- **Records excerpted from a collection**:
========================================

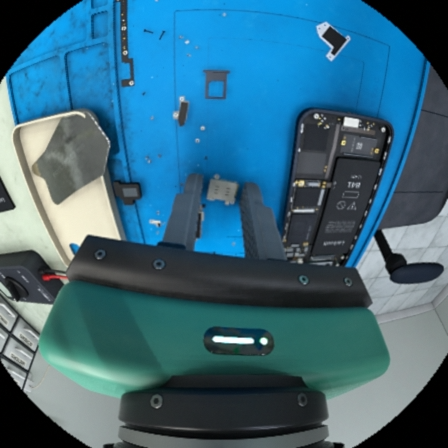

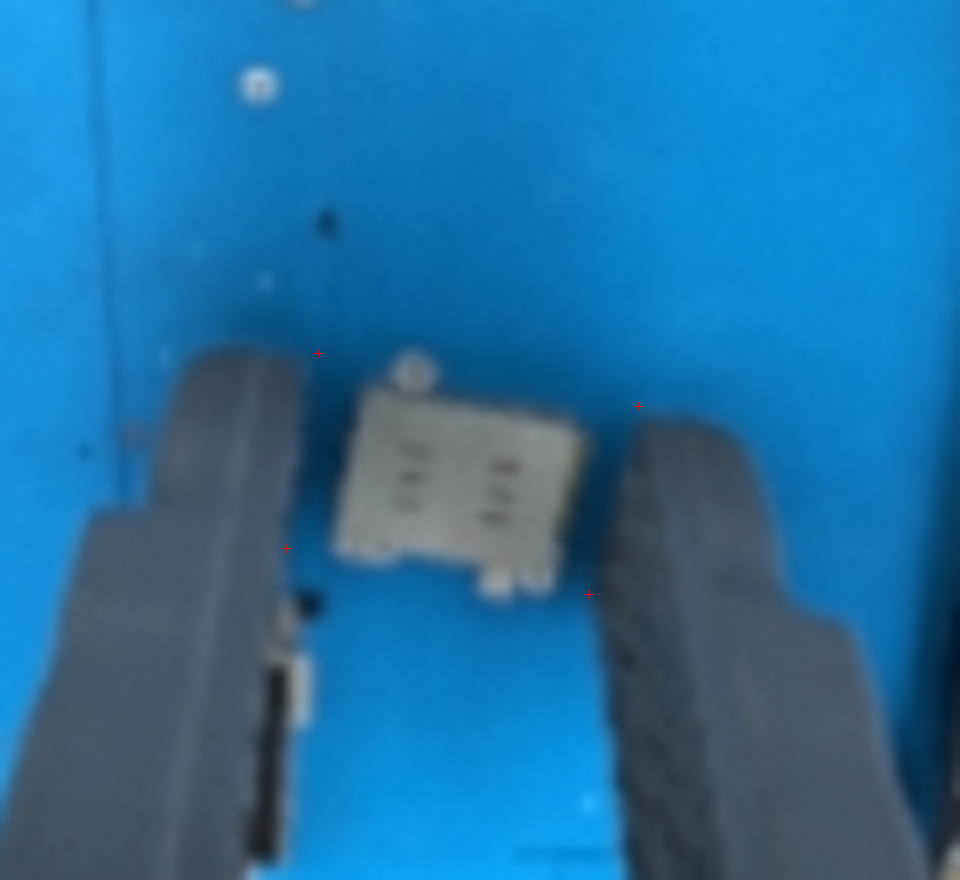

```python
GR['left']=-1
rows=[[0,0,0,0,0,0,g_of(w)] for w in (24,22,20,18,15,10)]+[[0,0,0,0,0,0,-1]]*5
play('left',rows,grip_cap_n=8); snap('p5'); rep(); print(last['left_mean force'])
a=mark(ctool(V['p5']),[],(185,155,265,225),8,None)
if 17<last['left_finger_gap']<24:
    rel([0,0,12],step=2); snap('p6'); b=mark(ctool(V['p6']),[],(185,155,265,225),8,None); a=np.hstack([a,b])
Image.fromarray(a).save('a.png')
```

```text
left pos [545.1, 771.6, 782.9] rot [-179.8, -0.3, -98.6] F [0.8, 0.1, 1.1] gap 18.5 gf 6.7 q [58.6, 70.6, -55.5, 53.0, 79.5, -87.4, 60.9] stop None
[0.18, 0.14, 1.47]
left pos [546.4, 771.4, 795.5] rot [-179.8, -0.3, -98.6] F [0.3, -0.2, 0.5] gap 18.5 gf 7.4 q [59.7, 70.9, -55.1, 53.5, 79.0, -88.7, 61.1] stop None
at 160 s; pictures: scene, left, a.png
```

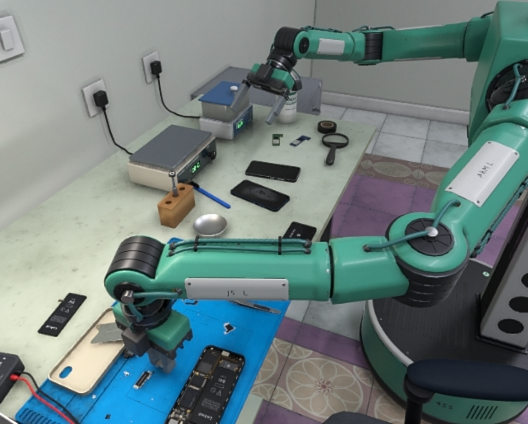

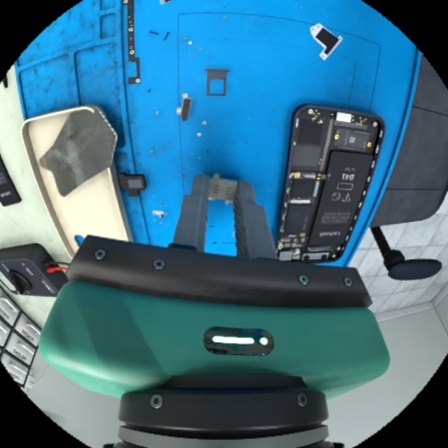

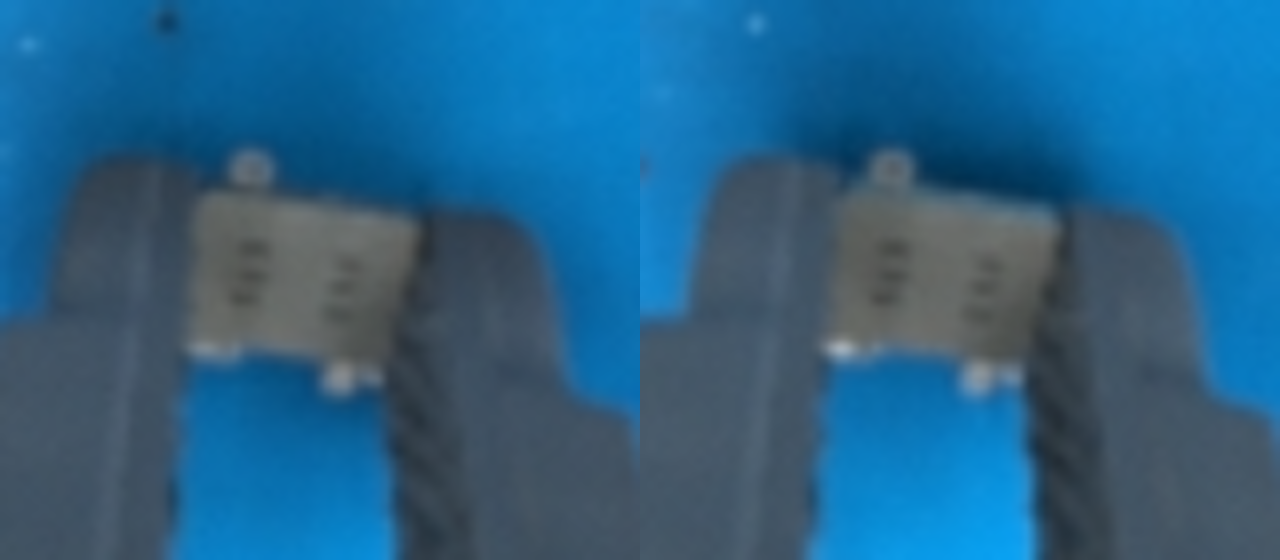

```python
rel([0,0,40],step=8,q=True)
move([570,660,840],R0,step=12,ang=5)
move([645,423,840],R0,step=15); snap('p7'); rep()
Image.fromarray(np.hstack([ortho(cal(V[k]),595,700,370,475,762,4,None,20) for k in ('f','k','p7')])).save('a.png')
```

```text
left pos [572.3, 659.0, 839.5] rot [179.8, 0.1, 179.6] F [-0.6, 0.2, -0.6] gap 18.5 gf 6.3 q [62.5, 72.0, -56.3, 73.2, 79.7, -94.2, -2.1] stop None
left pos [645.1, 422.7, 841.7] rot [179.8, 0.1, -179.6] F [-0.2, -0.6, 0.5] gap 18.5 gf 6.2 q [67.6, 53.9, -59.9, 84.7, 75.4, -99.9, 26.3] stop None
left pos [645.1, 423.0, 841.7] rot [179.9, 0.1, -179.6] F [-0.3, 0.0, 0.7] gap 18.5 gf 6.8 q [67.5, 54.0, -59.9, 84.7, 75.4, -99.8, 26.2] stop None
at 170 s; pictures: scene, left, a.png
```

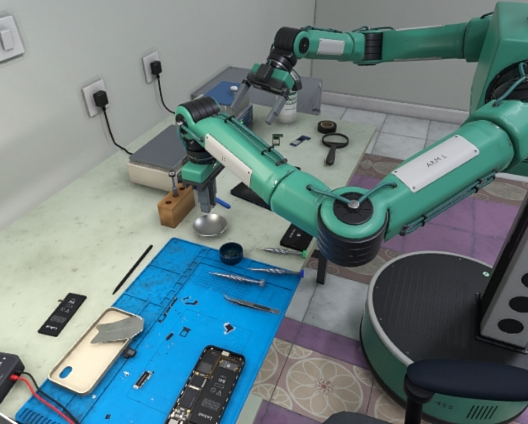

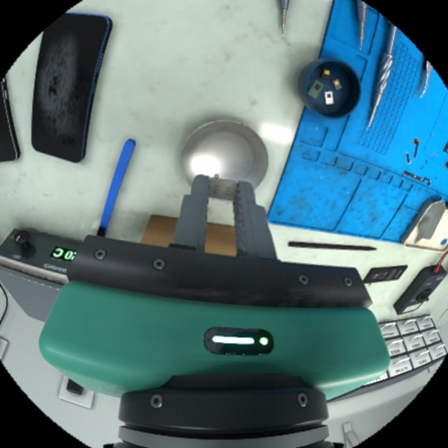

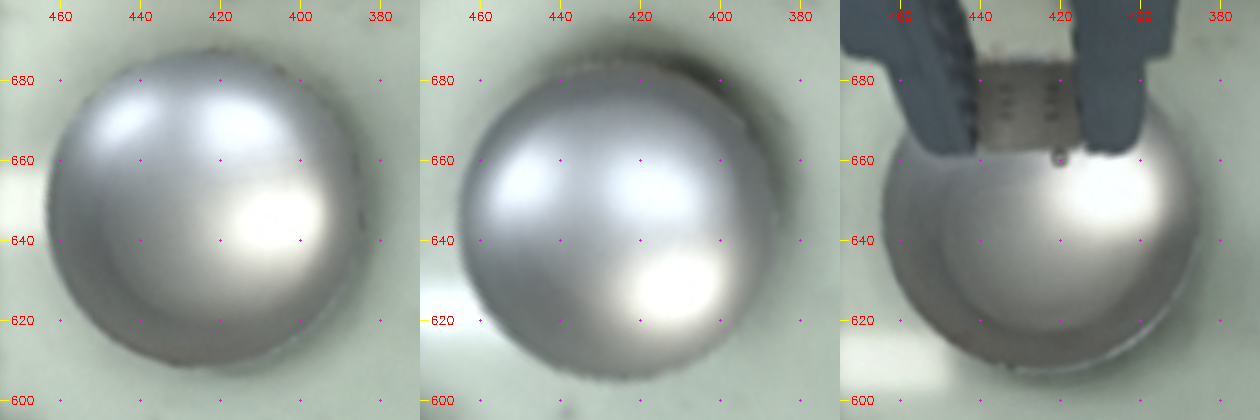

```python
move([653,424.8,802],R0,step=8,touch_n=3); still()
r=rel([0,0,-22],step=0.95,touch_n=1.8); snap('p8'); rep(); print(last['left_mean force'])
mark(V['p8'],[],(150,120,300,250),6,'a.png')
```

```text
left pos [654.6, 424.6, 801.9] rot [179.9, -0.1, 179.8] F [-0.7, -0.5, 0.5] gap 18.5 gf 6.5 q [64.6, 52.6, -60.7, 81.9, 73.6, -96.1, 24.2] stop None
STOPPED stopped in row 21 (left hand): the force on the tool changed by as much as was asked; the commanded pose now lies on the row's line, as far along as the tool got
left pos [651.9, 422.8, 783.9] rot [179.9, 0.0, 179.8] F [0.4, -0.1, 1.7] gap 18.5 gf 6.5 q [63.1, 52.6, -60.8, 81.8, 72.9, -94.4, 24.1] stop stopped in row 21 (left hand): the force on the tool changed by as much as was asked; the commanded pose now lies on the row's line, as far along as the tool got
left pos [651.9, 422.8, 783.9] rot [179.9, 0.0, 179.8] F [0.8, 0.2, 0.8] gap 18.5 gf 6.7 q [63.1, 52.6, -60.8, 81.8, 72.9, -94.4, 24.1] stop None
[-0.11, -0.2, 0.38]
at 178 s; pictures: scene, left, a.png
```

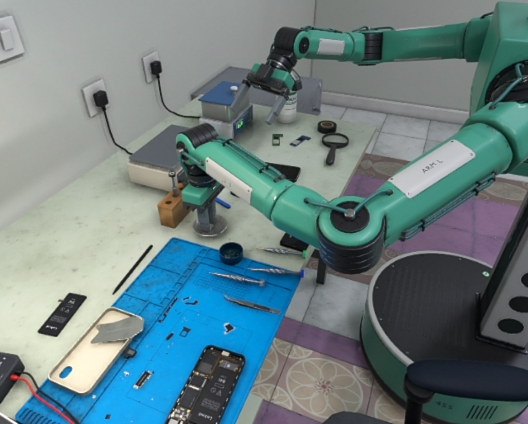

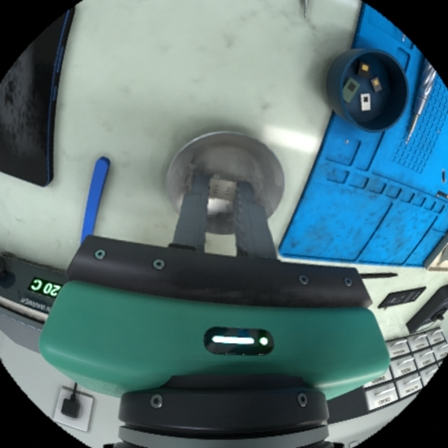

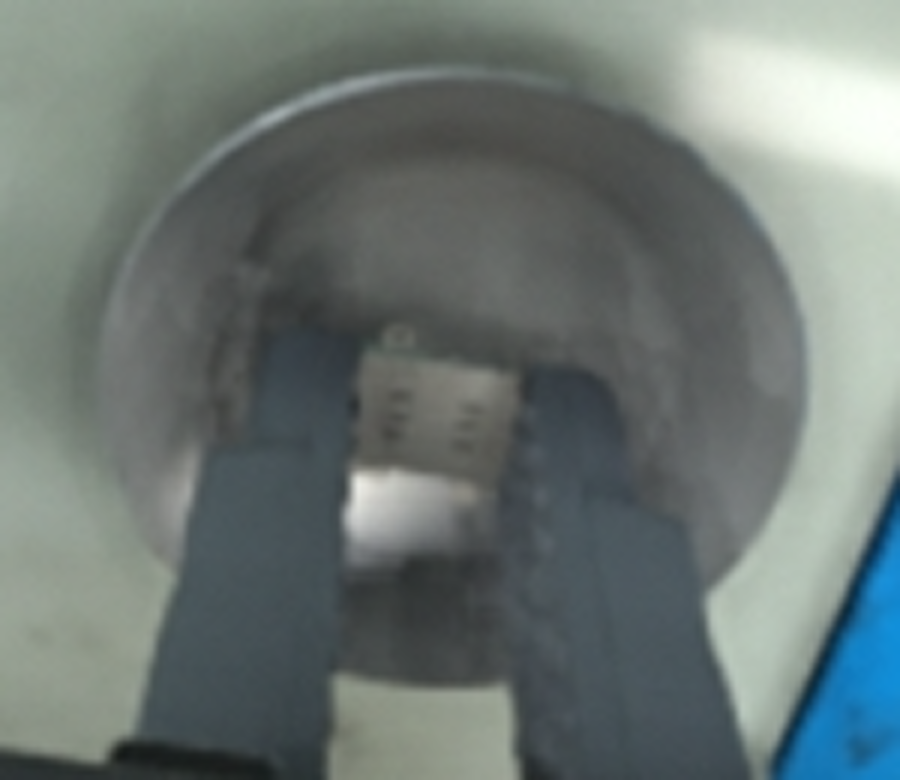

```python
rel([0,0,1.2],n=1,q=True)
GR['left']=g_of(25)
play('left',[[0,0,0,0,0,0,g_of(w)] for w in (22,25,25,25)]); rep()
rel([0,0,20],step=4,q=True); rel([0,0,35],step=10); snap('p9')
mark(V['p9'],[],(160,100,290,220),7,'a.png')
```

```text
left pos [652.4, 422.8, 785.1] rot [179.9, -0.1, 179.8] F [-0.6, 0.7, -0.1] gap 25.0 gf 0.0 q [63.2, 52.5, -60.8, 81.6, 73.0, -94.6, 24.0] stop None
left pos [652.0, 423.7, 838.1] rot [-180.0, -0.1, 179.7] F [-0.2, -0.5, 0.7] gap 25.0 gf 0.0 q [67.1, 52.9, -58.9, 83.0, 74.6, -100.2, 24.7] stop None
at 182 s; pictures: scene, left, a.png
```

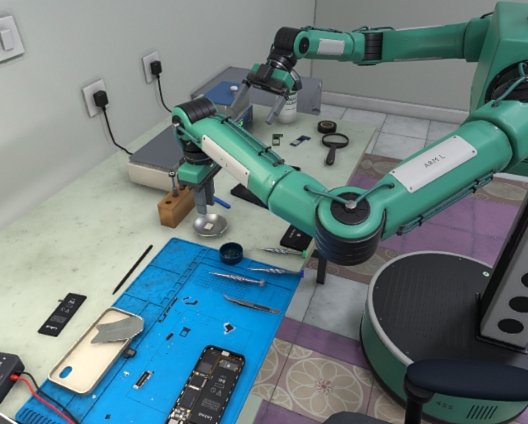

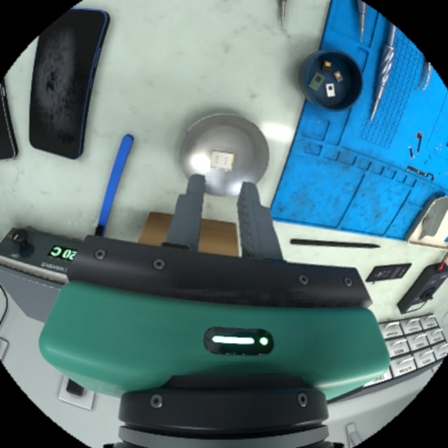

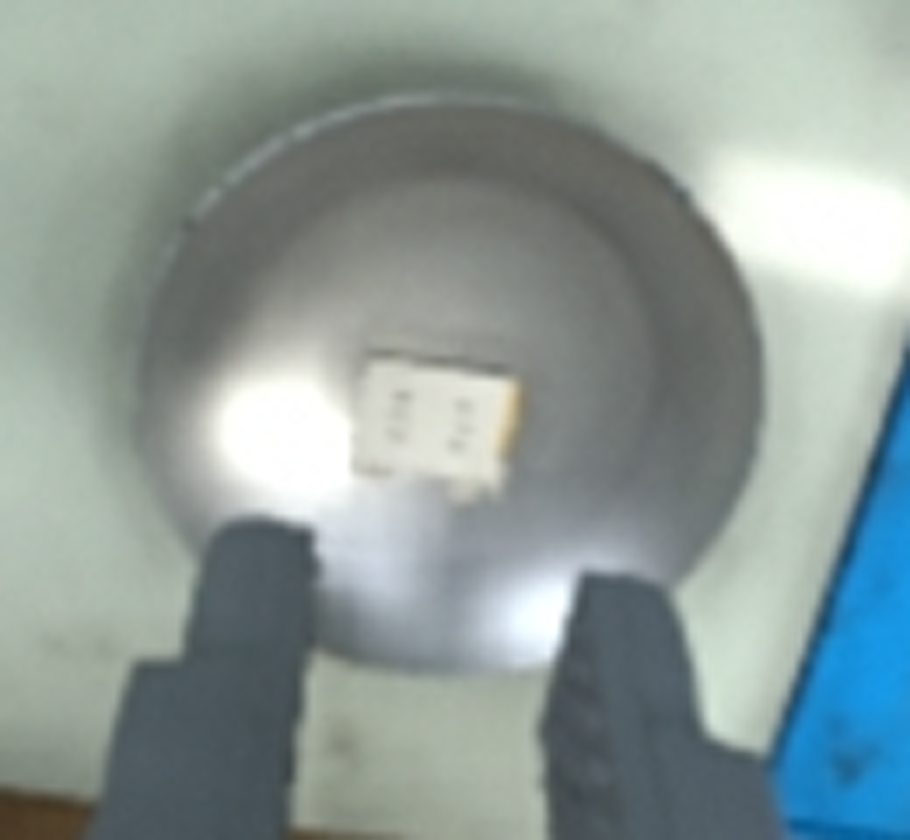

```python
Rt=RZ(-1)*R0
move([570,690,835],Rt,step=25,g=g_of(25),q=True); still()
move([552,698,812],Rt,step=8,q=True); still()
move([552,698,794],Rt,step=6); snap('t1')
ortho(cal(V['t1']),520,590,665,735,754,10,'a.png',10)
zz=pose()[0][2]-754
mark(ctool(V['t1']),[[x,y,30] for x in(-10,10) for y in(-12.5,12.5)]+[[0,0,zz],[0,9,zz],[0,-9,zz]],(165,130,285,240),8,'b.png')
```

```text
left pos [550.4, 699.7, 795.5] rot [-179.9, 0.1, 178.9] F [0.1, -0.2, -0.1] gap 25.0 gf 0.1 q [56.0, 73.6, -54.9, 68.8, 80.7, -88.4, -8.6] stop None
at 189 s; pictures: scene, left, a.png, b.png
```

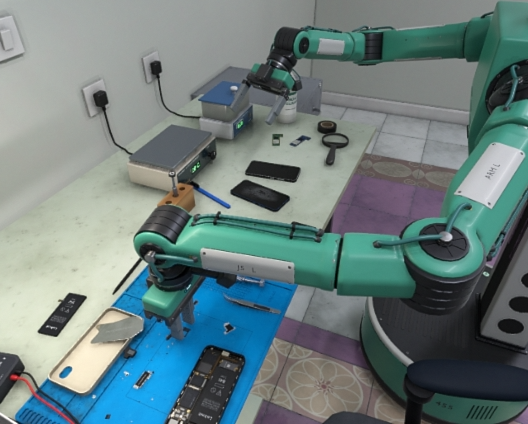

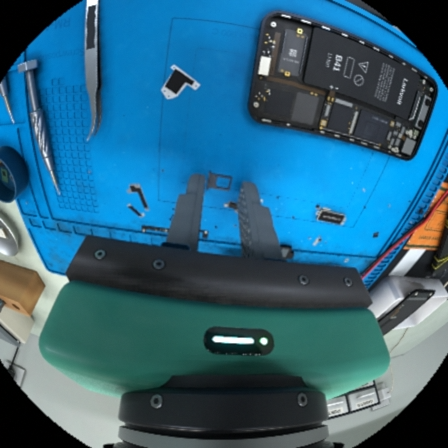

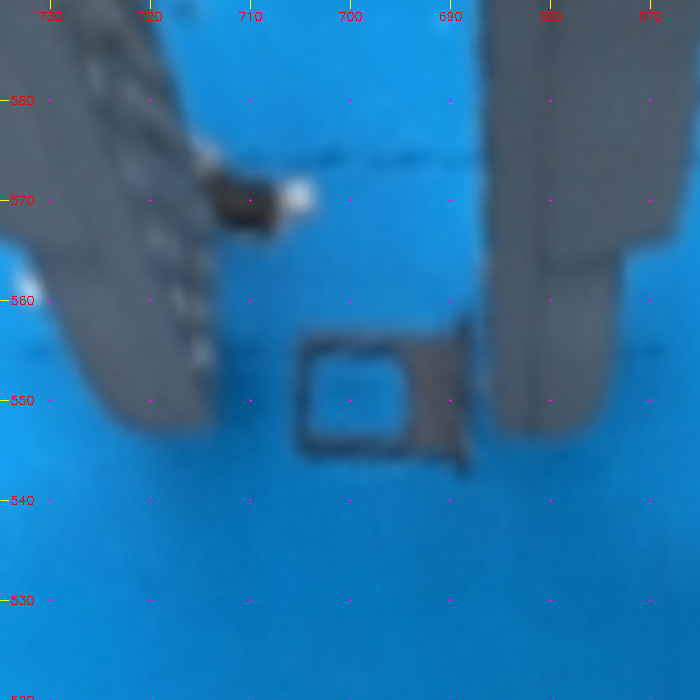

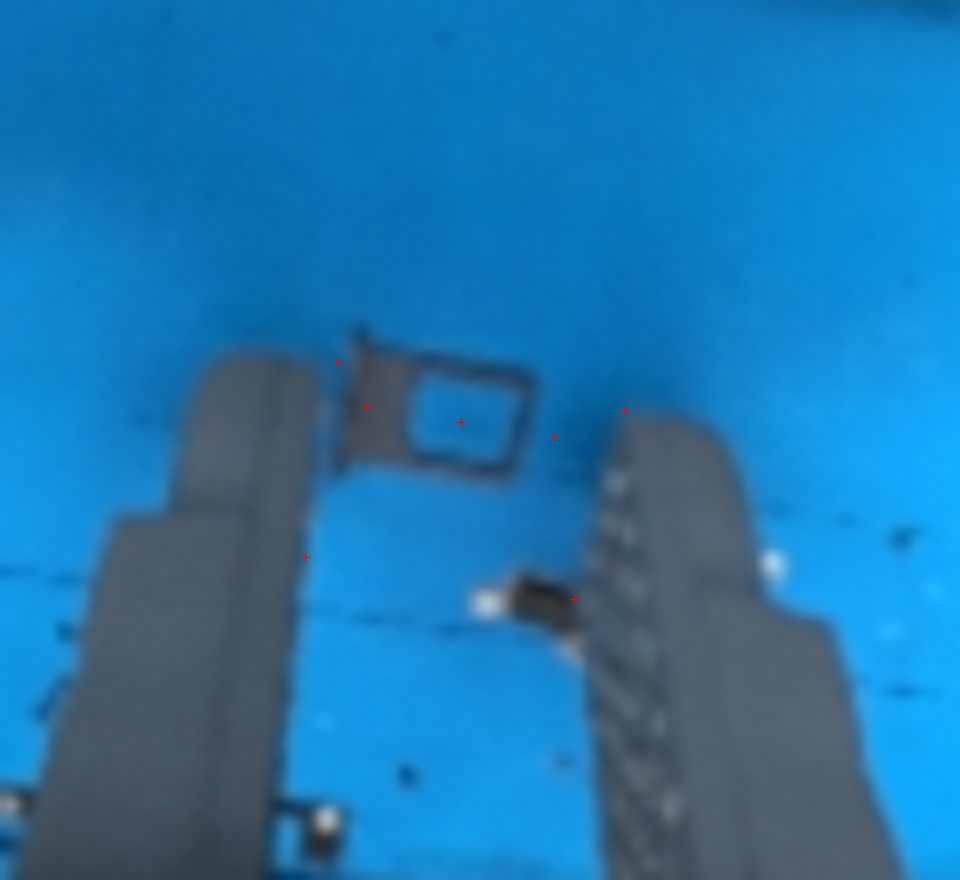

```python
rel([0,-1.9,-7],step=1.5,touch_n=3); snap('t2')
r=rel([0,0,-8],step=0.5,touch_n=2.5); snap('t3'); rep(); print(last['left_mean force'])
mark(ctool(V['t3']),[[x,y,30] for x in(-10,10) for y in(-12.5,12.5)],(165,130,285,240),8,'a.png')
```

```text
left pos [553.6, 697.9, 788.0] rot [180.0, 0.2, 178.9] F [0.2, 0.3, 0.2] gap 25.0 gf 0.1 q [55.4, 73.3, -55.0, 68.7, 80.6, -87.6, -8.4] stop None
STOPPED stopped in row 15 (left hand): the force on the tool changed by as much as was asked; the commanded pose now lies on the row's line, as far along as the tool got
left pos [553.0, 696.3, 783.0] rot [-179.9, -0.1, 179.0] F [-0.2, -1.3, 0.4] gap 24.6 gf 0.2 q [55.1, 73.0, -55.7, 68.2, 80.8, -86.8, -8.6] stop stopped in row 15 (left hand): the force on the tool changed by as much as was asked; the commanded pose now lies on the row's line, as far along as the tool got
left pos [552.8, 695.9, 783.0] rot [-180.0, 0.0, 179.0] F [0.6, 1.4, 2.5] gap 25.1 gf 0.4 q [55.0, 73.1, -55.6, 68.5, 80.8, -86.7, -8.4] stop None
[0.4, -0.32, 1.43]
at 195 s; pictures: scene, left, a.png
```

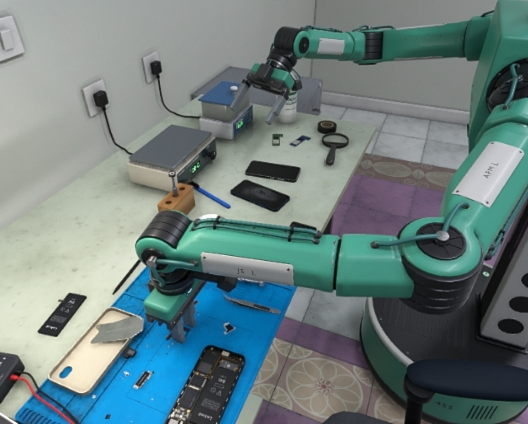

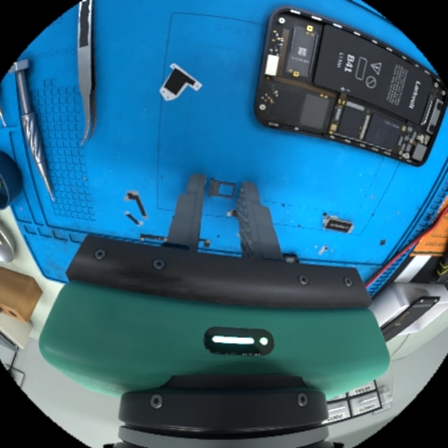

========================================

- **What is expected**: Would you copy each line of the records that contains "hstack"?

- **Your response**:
    rel([0,0,12],step=2); snap('p6'); b=mark(ctool(V['p6']),[],(185,155,265,225),8,None); a=np.hstack([a,b])
Image.fromarray(np.hstack([ortho(cal(V[k]),595,700,370,475,762,4,None,20) for k in ('f','k','p7')])).save('a.png')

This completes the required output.